社内恋愛のススメ
平日の午前中。
お昼よりも少し前のこの時間帯でも、街中はそれなりに人が多い。
人の波に押されない様に、カツンカツンとヒールを鳴らして歩く。
1歩1歩に、力を込めて。
そうしないと、逆らえない波に流されてしまいそうだから。
長友くんに連れて来られたのは、タワー型の駐車場だった。
「長友くんって、電車通勤じゃないの?」
あれ?
確か、そう言っていたはずなのに。
ふと浮かんだ、そんな疑問。
タワー型の駐車場の下で、慣れた様子で出庫手続きをしつつ、長友くんが答える。
「そうだけど。」
「じゃあ、どうして………。」
「今日はたまたまだよ。仕事が終わった後、出かける用事があるからさ。」
スムーズに出てきた車は、真っ赤な四駆。
車高が高い、少し大きめな車。
「長友くんって、免許持ってたんだね。」
「何、お前、持ってないの?」
「いや、持ってるけど。あんまり乗らないから、ペーパードライバー………。」
仕事上、必要になるかもしれない。
そう思って、大学時代に取った免許。
将来、どんな仕事に就くかも分からない。
念の為にと取った免許は、財布の奥にしまい込んだままだ。
第一、電車通勤の私は、自分専用の車というものを持っていない。
自由に動かせる車がないと、乗らなくなってしまうものだ。
今は、ただの身分証明でしかない。
「………。
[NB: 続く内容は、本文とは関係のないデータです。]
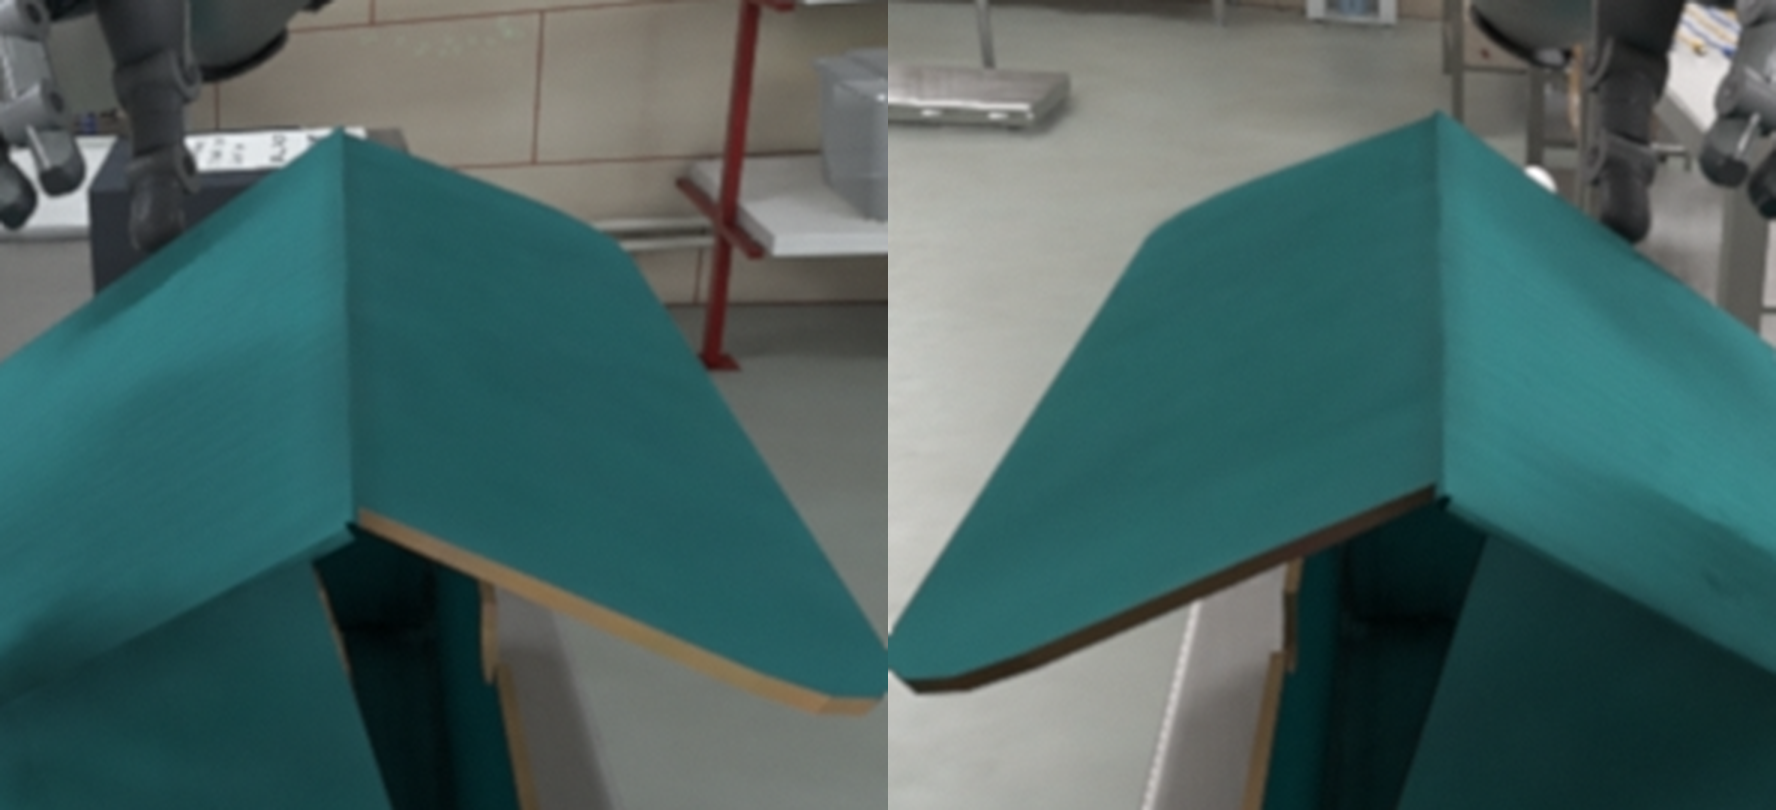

」
呆れた様に見られているのは、気のせいだろうか。
いや、気のせいじゃない。
長友くんの視線が痛い。
「………絶対、お前にだけは運転させない。」
「は?」
「危なっかしくて、見てられなさそう。」
ゆったりとした動作で助手席のドアを開けながら、長友くんが言う。
失礼だ。
全くもって、失礼な男だ。
一応、免許は持っているのに。
ちゃんと教習に通って、試験にも受かっているのに。
こんな男にドキドキしていただなんて、微妙に損した気分だ。